The rest of the day passes quickly and pleasantly enough. We talk some more about my childhood, about school and growing up. But I don’t remember any of the things they tell me. Not a single thing.

As the day wears on, my mum becomes more and more emotional. She’s worried about me, and begs me to stay for the whole weekend. But the thought fills me with dread. I find my sister a little intimidating. She’s friendly enough, but I don’t relish the idea of staying overnight. Even though, it turns out, this is the rented flat I grew up in, where she and I shared a room for over twenty years. No, I can’t stay here. I crave the peace and solitude of my own house, so I leave my mum and sister at around five o’clock. My mum cries, and I feel bad for her. But not bad enough to stay.

The journey home is a nightmare, with commuters crammed into the train carriages, and no spare seats, so I have to stand for the entire ninety-minute journey back to Christchurch. I almost fall into a taxi at the station, and I’m too tired to think about anything other than the fact that I’m so pleased to be nearly home. My shoulders relax as we cruise down Christchurch High Street. The town is fairly quiet for a Friday evening, just a few clusters of people heading into the local pubs, wine bars and restaurants.

At last, we cross the stone bridge which leads to my house. I’m looking forward to washing the travel-grime off my skin and having something to eat. The taxi comes to a stop, its engine still running, and I pay the driver, adding on a generous five-pound tip. I step outside, breathing in the familiar river air, and fumble about in my bag for my house keys, panicking for a few seconds when I don’t locate them instantly. I finally wrap my fingers around them, unlock the front door and stumble inside.

Home.

Something’s wrong. I realise the alarm isn’t bleeping. I’m sure I set it this morning. My body tenses. Should I be worried? Is someone here? An intruder? But my fear turns to annoyance as my brain catches up and I realise who it is.

‘Mia! Is that you?’ His voice floats down the stairs

Shit, I’m right. It’s Piers.

 

 

 

Chapter Twelve

Dual feelings of relief and irritation flood my body. It’s not an intruder. Piers must have let himself in with his spare set. I think I might have to get those keys back off him. I get the feeling it won’t be easy.

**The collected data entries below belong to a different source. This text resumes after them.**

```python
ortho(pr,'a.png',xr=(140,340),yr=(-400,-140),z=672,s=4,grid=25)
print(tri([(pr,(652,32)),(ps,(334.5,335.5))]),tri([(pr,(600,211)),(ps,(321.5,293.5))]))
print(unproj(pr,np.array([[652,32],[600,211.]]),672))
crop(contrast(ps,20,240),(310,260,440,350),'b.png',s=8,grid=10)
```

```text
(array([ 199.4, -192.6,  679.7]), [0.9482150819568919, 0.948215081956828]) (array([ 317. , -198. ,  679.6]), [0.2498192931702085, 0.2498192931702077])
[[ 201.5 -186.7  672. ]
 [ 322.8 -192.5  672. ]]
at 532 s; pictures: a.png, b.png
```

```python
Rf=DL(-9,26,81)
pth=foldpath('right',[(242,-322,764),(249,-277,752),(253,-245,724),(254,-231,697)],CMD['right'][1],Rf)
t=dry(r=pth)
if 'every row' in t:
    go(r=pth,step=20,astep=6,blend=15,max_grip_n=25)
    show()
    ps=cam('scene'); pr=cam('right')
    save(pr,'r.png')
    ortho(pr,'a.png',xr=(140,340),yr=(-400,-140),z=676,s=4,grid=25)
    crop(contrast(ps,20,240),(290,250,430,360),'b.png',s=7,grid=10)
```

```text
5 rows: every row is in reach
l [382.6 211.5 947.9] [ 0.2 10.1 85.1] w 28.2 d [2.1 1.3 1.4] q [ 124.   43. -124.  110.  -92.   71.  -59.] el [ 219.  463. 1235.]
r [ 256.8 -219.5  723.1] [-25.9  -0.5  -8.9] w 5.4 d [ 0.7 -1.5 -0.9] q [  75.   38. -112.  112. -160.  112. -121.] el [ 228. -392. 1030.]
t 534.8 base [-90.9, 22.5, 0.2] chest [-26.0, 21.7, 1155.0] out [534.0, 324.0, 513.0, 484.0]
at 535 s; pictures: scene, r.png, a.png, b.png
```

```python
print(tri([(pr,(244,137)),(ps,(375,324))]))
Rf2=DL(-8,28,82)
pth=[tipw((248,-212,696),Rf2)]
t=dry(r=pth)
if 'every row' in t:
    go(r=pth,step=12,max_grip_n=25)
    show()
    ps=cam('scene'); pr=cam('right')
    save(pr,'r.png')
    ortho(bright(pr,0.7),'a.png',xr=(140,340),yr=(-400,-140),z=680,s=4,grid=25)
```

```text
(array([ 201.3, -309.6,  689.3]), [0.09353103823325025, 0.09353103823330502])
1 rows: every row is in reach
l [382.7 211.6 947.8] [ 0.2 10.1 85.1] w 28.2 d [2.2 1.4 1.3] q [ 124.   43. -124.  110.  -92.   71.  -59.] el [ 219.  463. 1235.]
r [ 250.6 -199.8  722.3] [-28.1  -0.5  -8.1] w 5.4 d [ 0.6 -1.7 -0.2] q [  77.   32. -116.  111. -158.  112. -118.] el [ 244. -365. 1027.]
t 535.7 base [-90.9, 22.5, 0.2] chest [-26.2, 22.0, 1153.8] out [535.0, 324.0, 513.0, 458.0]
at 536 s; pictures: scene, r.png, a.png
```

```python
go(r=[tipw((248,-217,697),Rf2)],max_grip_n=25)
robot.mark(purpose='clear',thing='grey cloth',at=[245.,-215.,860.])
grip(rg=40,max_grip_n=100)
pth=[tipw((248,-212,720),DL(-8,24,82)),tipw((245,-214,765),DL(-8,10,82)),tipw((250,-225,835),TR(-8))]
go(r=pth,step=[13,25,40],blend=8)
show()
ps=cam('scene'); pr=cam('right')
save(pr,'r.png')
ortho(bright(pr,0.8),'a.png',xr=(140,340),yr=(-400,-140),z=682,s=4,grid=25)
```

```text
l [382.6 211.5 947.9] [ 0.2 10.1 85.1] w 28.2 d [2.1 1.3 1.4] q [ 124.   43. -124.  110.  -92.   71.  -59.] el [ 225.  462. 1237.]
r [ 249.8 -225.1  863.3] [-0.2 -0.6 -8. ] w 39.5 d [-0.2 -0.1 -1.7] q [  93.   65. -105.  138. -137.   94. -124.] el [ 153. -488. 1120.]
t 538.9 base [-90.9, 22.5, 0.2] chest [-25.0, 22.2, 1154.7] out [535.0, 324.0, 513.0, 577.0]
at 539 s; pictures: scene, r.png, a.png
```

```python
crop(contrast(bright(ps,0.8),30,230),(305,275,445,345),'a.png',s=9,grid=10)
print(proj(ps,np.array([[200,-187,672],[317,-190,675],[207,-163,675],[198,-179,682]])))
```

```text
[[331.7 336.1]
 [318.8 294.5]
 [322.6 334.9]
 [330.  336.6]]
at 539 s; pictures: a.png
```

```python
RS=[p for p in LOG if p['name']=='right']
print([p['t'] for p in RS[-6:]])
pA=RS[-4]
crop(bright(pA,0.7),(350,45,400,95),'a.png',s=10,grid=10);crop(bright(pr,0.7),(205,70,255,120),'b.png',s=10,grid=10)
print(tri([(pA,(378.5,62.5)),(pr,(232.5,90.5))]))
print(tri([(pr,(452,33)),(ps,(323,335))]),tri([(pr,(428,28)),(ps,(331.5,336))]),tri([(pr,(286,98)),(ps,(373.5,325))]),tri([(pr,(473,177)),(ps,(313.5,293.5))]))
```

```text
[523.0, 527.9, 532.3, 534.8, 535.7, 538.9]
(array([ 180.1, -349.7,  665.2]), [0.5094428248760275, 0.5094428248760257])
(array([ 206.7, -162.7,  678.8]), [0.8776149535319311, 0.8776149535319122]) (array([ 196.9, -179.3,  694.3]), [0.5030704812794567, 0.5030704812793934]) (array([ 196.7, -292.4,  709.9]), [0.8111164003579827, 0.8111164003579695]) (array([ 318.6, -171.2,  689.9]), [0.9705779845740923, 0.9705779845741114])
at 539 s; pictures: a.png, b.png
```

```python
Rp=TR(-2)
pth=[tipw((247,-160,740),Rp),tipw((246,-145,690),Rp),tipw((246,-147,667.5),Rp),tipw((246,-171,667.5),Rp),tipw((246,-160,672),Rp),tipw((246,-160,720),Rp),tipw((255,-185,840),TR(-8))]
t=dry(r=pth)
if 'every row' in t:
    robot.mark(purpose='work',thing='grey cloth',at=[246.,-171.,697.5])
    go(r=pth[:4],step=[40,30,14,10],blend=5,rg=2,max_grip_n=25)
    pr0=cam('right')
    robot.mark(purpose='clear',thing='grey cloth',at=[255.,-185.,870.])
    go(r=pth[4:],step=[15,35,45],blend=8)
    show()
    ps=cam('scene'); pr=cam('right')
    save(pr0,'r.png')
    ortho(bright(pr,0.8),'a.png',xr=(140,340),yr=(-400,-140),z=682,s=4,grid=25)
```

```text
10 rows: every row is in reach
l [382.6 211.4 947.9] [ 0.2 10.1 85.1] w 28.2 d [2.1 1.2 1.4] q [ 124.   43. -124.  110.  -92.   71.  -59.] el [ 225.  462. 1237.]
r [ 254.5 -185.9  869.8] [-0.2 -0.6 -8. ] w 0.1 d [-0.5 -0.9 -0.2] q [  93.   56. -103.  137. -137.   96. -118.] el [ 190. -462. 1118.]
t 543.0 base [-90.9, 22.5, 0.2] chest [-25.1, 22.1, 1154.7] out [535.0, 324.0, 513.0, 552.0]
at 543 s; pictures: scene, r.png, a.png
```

‘Hi, Piers!’ I call up the stairs, my voice shaky. I could cry – I’m all talked out. I don’t have the energy to tell him about my day. I just want to be on my own. Can I ask him to leave? No, probably not. I’m going to have to play the sweet girlfriend. It’s not his fault I turned into someone else. I take a deep breath and begin to climb the staircase. His face appears, peering down at me from the top floor.

‘Thank God you’re back,’ he says.

‘Why? What’s happened?’ I jog up to the top and kiss him on the cheek. He pulls me into a hug and then pulls back, staring at my face intently.

‘Are you okay?’ he says. ‘Where’ve you been? I’ve been going out of my mind with worry, Mia. You need to get yourself another phone so you can let me know where you are.’

‘Why? What’s the matter?’


What’s the matter?’
he repeats. ‘You just vanished. I came over this afternoon and you weren’t here. No note. Nothing. You didn’t call me to let me know where you were. Are you okay?’

‘I’m fine,’ I say, feeling a twinge of guilt. I guess I should have let him know where I was. He is supposed to be my boyfriend, and he doesn’t have my new mobile number yet.

‘Honestly,’ he says, ‘I was just about to call the police and all the hospitals. I had visions of you wandering around lost with no memory of anything. Where were you, anyway?’

‘I’m sorry,’ I say. ‘I didn’t know you’d be worried. I thought you’d be working.’

‘You really do need to get a phone, Mia.’

‘It’s okay, I got one yesterday.’

‘And you didn’t think to give me the number? Or give me a call to let me know you were alright?’ His worry is turning to anger. I’m trying to keep my temper under control, too. I’m not in the mood to deal with this right now.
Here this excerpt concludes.